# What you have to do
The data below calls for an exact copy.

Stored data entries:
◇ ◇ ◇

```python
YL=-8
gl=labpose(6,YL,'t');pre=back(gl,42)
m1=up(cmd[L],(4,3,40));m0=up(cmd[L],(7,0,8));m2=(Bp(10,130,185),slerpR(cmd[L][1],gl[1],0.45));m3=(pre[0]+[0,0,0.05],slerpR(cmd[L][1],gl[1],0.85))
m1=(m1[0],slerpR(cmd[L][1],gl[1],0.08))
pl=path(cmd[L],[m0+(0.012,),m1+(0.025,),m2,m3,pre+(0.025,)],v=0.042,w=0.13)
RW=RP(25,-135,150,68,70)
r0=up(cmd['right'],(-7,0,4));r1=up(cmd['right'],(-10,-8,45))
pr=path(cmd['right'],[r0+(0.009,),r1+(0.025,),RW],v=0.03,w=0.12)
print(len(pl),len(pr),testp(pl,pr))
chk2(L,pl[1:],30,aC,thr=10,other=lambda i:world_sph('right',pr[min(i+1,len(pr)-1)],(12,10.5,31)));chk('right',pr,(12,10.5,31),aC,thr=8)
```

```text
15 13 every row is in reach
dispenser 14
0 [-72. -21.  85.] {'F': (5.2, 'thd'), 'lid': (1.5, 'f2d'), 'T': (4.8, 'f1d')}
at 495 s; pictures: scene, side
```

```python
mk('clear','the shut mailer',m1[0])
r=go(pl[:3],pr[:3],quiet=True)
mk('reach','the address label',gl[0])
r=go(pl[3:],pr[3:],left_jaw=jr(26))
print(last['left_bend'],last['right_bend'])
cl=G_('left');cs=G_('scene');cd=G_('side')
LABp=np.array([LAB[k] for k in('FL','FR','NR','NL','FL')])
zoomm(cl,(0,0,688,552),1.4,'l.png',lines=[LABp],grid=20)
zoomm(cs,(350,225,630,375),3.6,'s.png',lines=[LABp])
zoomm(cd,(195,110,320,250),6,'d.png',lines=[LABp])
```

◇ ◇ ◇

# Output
```python
YL=-8
gl=labpose(6,YL,'t');pre=back(gl,42)
m1=up(cmd[L],(4,3,40));m0=up(cmd[L],(7,0,8));m2=(Bp(10,130,185),slerpR(cmd[L][1],gl[1],0.45));m3=(pre[0]+[0,0,0.05],slerpR(cmd[L][1],gl[1],0.85))
m1=(m1[0],slerpR(cmd[L][1],gl[1],0.08))
pl=path(cmd[L],[m0+(0.012,),m1+(0.025,),m2,m3,pre+(0.025,)],v=0.042,w=0.13)
RW=RP(25,-135,150,68,70)
r0=up(cmd['right'],(-7,0,4));r1=up(cmd['right'],(-10,-8,45))
pr=path(cmd['right'],[r0+(0.009,),r1+(0.025,),RW],v=0.03,w=0.12)
print(len(pl),len(pr),testp(pl,pr))
chk2(L,pl[1:],30,aC,thr=10,other=lambda i:world_sph('right',pr[min(i+1,len(pr)-1)],(12,10.5,31)));chk('right',pr,(12,10.5,31),aC,thr=8)
```

```text
15 13 every row is in reach
dispenser 14
0 [-72. -21.  85.] {'F': (5.2, 'thd'), 'lid': (1.5, 'f2d'), 'T': (4.8, 'f1d')}
at 495 s; pictures: scene, side
```

```python
mk('clear','the shut mailer',m1[0])
r=go(pl[:3],pr[:3],quiet=True)
mk('reach','the address label',gl[0])
r=go(pl[3:],pr[3:],left_jaw=jr(26))
print(last['left_bend'],last['right_bend'])
cl=G_('left');cs=G_('scene');cd=G_('side')
LABp=np.array([LAB[k] for k in('FL','FR','NR','NL','FL')])
zoomm(cl,(0,0,688,552),1.4,'l.png',lines=[LABp],grid=20)
zoomm(cs,(350,225,630,375),3.6,'s.png',lines=[LABp])
zoomm(cd,(195,110,320,250),6,'d.png',lines=[LABp])
```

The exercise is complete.